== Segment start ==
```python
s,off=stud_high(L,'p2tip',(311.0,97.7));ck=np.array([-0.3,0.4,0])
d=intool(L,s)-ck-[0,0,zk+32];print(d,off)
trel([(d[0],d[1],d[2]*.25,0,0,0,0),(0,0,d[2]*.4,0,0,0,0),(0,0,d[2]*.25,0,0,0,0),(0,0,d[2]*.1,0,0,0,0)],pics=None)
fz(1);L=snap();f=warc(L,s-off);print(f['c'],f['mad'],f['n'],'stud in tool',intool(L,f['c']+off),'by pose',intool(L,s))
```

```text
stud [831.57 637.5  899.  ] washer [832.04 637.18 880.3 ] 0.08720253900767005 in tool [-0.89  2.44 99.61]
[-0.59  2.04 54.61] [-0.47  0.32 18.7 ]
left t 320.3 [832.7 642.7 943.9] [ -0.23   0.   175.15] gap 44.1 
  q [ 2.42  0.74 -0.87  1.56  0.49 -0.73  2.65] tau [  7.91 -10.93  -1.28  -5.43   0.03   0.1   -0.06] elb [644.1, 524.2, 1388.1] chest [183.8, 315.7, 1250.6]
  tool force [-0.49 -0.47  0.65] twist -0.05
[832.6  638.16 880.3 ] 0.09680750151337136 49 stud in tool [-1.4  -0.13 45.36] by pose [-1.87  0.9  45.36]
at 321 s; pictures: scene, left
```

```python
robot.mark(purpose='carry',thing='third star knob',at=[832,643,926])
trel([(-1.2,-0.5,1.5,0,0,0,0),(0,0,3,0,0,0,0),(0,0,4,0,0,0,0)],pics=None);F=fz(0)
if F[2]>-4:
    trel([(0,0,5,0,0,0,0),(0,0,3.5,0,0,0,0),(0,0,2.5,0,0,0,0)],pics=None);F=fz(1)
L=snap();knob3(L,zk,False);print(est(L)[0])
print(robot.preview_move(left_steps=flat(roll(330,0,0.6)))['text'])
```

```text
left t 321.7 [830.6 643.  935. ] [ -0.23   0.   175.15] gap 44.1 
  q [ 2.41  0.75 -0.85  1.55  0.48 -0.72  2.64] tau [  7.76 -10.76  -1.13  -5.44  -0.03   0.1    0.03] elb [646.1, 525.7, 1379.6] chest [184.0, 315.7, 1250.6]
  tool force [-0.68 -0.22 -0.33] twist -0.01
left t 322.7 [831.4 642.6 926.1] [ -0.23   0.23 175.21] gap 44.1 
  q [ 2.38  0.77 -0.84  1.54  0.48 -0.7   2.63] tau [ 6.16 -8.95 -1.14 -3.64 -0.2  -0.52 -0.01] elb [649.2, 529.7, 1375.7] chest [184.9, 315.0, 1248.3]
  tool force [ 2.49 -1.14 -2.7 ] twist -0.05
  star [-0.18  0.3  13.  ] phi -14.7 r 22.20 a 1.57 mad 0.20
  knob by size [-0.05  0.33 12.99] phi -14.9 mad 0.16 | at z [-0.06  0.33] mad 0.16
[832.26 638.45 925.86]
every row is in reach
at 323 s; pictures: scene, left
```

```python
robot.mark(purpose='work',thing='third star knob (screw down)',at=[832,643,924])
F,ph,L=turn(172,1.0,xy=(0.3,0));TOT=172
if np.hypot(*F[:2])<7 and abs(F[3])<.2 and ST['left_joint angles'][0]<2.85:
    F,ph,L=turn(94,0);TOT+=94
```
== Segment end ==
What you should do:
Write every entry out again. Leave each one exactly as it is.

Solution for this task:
```python
s,off=stud_high(L,'p2tip',(311.0,97.7));ck=np.array([-0.3,0.4,0])
d=intool(L,s)-ck-[0,0,zk+32];print(d,off)
trel([(d[0],d[1],d[2]*.25,0,0,0,0),(0,0,d[2]*.4,0,0,0,0),(0,0,d[2]*.25,0,0,0,0),(0,0,d[2]*.1,0,0,0,0)],pics=None)
fz(1);L=snap();f=warc(L,s-off);print(f['c'],f['mad'],f['n'],'stud in tool',intool(L,f['c']+off),'by pose',intool(L,s))
```

```text
stud [831.57 637.5  899.  ] washer [832.04 637.18 880.3 ] 0.08720253900767005 in tool [-0.89  2.44 99.61]
[-0.59  2.04 54.61] [-0.47  0.32 18.7 ]
left t 320.3 [832.7 642.7 943.9] [ -0.23   0.   175.15] gap 44.1 
  q [ 2.42  0.74 -0.87  1.56  0.49 -0.73  2.65] tau [  7.91 -10.93  -1.28  -5.43   0.03   0.1   -0.06] elb [644.1, 524.2, 1388.1] chest [183.8, 315.7, 1250.6]
  tool force [-0.49 -0.47  0.65] twist -0.05
[832.6  638.16 880.3 ] 0.09680750151337136 49 stud in tool [-1.4  -0.13 45.36] by pose [-1.87  0.9  45.36]
at 321 s; pictures: scene, left
```

```python
robot.mark(purpose='carry',thing='third star knob',at=[832,643,926])
trel([(-1.2,-0.5,1.5,0,0,0,0),(0,0,3,0,0,0,0),(0,0,4,0,0,0,0)],pics=None);F=fz(0)
if F[2]>-4:
    trel([(0,0,5,0,0,0,0),(0,0,3.5,0,0,0,0),(0,0,2.5,0,0,0,0)],pics=None);F=fz(1)
L=snap();knob3(L,zk,False);print(est(L)[0])
print(robot.preview_move(left_steps=flat(roll(330,0,0.6)))['text'])
```

```text
left t 321.7 [830.6 643.  935. ] [ -0.23   0.   175.15] gap 44.1 
  q [ 2.41  0.75 -0.85  1.55  0.48 -0.72  2.64] tau [  7.76 -10.76  -1.13  -5.44  -0.03   0.1    0.03] elb [646.1, 525.7, 1379.6] chest [184.0, 315.7, 1250.6]
  tool force [-0.68 -0.22 -0.33] twist -0.01
left t 322.7 [831.4 642.6 926.1] [ -0.23   0.23 175.21] gap 44.1 
  q [ 2.38  0.77 -0.84  1.54  0.48 -0.7   2.63] tau [ 6.16 -8.95 -1.14 -3.64 -0.2  -0.52 -0.01] elb [649.2, 529.7, 1375.7] chest [184.9, 315.0, 1248.3]
  tool force [ 2.49 -1.14 -2.7 ] twist -0.05
  star [-0.18  0.3  13.  ] phi -14.7 r 22.20 a 1.57 mad 0.20
  knob by size [-0.05  0.33 12.99] phi -14.9 mad 0.16 | at z [-0.06  0.33] mad 0.16
[832.26 638.45 925.86]
every row is in reach
at 323 s; pictures: scene, left
```

```python
robot.mark(purpose='work',thing='third star knob (screw down)',at=[832,643,924])
F,ph,L=turn(172,1.0,xy=(0.3,0));TOT=172
if np.hypot(*F[:2])<7 and abs(F[3])<.2 and ST['left_joint angles'][0]<2.85:
    F,ph,L=turn(94,0);TOT+=94
```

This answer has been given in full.